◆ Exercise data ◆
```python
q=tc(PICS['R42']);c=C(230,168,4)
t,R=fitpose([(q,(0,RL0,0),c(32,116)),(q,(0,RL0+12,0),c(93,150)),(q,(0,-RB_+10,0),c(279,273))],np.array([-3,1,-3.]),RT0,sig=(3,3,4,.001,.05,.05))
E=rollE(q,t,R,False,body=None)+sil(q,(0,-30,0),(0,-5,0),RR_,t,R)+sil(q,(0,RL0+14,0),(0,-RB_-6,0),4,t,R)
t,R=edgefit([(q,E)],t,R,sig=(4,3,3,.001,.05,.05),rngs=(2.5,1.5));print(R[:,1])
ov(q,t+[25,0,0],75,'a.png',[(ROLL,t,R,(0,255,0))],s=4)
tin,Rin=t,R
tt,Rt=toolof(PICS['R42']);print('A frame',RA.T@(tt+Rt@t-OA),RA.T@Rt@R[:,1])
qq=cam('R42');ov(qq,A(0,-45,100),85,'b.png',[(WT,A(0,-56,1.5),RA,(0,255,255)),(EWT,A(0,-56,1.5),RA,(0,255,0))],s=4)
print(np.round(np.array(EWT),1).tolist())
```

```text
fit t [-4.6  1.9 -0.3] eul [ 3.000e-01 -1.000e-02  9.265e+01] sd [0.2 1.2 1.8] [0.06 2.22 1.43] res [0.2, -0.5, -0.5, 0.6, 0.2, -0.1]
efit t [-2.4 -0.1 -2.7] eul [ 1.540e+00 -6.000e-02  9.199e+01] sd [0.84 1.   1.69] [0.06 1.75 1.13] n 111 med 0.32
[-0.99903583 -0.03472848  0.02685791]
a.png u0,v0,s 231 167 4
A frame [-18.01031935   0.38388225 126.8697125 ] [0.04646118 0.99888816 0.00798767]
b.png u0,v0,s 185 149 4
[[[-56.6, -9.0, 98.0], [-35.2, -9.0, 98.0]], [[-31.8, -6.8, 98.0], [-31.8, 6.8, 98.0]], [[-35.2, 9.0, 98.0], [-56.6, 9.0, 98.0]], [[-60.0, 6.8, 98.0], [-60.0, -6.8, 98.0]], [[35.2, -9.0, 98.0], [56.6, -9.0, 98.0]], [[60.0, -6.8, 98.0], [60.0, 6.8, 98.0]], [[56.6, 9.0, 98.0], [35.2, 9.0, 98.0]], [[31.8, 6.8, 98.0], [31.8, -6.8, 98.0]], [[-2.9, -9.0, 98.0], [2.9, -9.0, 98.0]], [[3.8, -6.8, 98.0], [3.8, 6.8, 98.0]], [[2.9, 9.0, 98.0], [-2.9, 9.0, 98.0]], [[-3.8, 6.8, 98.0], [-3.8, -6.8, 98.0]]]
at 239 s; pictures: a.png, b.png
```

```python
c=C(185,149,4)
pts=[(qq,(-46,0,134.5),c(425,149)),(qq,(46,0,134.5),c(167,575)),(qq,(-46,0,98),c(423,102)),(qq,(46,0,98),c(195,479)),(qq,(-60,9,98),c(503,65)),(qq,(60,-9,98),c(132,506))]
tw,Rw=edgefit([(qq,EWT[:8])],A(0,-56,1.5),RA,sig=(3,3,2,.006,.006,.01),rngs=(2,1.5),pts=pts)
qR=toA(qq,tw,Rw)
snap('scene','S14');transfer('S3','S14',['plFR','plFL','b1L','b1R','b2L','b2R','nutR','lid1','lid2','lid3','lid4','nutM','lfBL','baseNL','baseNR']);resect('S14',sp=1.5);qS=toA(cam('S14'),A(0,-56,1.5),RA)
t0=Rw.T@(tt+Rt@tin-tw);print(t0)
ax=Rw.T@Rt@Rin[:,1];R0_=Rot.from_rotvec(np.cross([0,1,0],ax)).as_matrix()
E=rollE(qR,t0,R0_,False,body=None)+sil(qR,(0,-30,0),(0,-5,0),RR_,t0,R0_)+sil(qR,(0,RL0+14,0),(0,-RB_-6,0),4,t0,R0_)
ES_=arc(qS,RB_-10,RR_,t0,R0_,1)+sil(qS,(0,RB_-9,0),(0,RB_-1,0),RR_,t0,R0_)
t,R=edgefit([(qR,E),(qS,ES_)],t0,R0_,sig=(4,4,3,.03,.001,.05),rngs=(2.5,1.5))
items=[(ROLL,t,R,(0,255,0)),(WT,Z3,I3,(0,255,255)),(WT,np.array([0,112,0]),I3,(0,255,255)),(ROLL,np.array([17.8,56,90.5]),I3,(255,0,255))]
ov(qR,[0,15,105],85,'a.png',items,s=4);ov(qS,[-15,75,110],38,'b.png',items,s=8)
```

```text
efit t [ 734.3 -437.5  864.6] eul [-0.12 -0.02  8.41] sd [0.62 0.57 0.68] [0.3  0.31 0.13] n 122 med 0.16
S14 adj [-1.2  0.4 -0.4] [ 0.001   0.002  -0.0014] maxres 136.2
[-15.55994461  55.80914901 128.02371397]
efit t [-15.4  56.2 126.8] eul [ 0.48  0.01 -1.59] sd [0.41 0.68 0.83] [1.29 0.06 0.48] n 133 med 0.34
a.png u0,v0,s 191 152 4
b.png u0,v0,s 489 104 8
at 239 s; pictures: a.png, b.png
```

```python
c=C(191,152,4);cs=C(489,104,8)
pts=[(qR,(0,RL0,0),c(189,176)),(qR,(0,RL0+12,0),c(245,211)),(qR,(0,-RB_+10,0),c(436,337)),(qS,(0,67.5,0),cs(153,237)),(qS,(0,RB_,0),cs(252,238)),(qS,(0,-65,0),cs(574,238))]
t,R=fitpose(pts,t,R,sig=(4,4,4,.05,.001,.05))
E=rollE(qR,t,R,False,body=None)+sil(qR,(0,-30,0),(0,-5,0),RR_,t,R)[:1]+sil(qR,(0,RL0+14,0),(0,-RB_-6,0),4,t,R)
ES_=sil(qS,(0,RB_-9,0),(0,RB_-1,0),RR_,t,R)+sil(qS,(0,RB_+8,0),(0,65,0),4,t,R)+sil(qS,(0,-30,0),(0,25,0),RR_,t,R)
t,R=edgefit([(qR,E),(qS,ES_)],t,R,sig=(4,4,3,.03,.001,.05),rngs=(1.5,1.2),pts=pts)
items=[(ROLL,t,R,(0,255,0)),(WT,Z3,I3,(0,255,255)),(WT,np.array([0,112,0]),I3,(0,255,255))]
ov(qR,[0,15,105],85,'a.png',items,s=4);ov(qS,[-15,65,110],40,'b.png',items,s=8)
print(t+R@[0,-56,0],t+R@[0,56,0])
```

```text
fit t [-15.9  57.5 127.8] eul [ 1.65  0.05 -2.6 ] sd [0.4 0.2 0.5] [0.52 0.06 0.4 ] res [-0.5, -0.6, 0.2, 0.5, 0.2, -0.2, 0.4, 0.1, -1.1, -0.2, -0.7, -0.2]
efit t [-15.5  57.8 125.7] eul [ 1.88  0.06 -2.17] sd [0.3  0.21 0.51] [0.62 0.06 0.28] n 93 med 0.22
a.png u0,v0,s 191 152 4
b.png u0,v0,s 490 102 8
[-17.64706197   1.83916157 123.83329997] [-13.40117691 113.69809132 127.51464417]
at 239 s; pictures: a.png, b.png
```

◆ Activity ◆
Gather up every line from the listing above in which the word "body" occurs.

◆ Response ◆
E=rollE(q,t,R,False,body=None)+sil(q,(0,-30,0),(0,-5,0),RR_,t,R)+sil(q,(0,RL0+14,0),(0,-RB_-6,0),4,t,R)
E=rollE(qR,t0,R0_,False,body=None)+sil(qR,(0,-30,0),(0,-5,0),RR_,t0,R0_)+sil(qR,(0,RL0+14,0),(0,-RB_-6,0),4,t0,R0_)
E=rollE(qR,t,R,False,body=None)+sil(qR,(0,-30,0),(0,-5,0),RR_,t,R)[:1]+sil(qR,(0,RL0+14,0),(0,-RB_-6,0),4,t,R)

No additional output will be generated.